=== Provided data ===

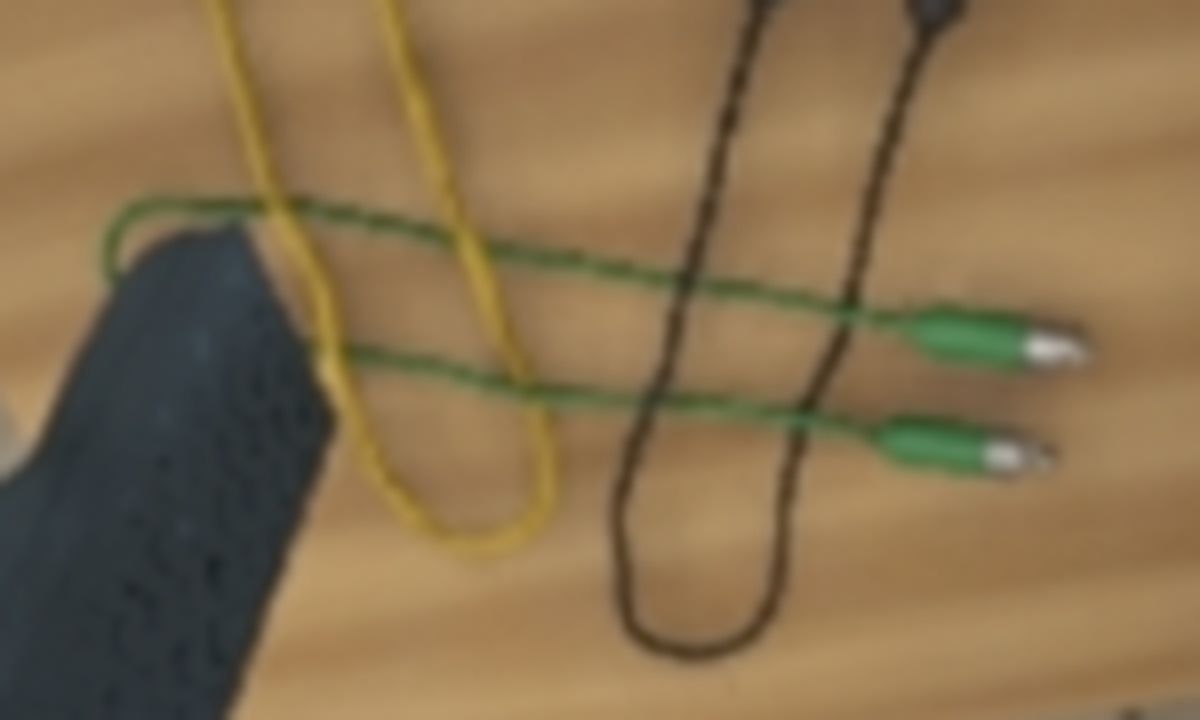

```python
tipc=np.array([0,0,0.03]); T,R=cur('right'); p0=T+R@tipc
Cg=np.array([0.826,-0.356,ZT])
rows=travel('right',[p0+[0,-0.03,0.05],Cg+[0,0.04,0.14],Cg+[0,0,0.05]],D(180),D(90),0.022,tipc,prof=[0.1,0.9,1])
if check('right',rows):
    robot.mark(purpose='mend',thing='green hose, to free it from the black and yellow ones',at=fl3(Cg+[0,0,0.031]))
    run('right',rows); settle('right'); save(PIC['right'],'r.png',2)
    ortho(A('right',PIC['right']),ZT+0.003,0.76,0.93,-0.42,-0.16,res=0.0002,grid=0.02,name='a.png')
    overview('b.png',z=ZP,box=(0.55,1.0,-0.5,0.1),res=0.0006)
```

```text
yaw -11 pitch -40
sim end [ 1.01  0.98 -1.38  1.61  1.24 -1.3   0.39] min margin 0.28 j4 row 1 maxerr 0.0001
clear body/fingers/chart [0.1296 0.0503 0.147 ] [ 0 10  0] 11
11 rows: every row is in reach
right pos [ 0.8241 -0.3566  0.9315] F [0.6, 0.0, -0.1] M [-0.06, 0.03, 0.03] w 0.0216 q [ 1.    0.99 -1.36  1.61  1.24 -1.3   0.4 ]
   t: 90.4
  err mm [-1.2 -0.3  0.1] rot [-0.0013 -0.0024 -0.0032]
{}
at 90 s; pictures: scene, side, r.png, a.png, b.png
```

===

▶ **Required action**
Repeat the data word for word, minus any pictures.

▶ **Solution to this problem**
```python
tipc=np.array([0,0,0.03]); T,R=cur('right'); p0=T+R@tipc
Cg=np.array([0.826,-0.356,ZT])
rows=travel('right',[p0+[0,-0.03,0.05],Cg+[0,0.04,0.14],Cg+[0,0,0.05]],D(180),D(90),0.022,tipc,prof=[0.1,0.9,1])
if check('right',rows):
    robot.mark(purpose='mend',thing='green hose, to free it from the black and yellow ones',at=fl3(Cg+[0,0,0.031]))
    run('right',rows); settle('right'); save(PIC['right'],'r.png',2)
    ortho(A('right',PIC['right']),ZT+0.003,0.76,0.93,-0.42,-0.16,res=0.0002,grid=0.02,name='a.png')
    overview('b.png',z=ZP,box=(0.55,1.0,-0.5,0.1),res=0.0006)
```

```text
yaw -11 pitch -40
sim end [ 1.01  0.98 -1.38  1.61  1.24 -1.3   0.39] min margin 0.28 j4 row 1 maxerr 0.0001
clear body/fingers/chart [0.1296 0.0503 0.147 ] [ 0 10  0] 11
11 rows: every row is in reach
right pos [ 0.8241 -0.3566  0.9315] F [0.6, 0.0, -0.1] M [-0.06, 0.03, 0.03] w 0.0216 q [ 1.    0.99 -1.36  1.61  1.24 -1.3   0.4 ]
   t: 90.4
  err mm [-1.2 -0.3  0.1] rot [-0.0013 -0.0024 -0.0032]
{}
at 90 s; pictures: scene, side, r.png, a.png, b.png
```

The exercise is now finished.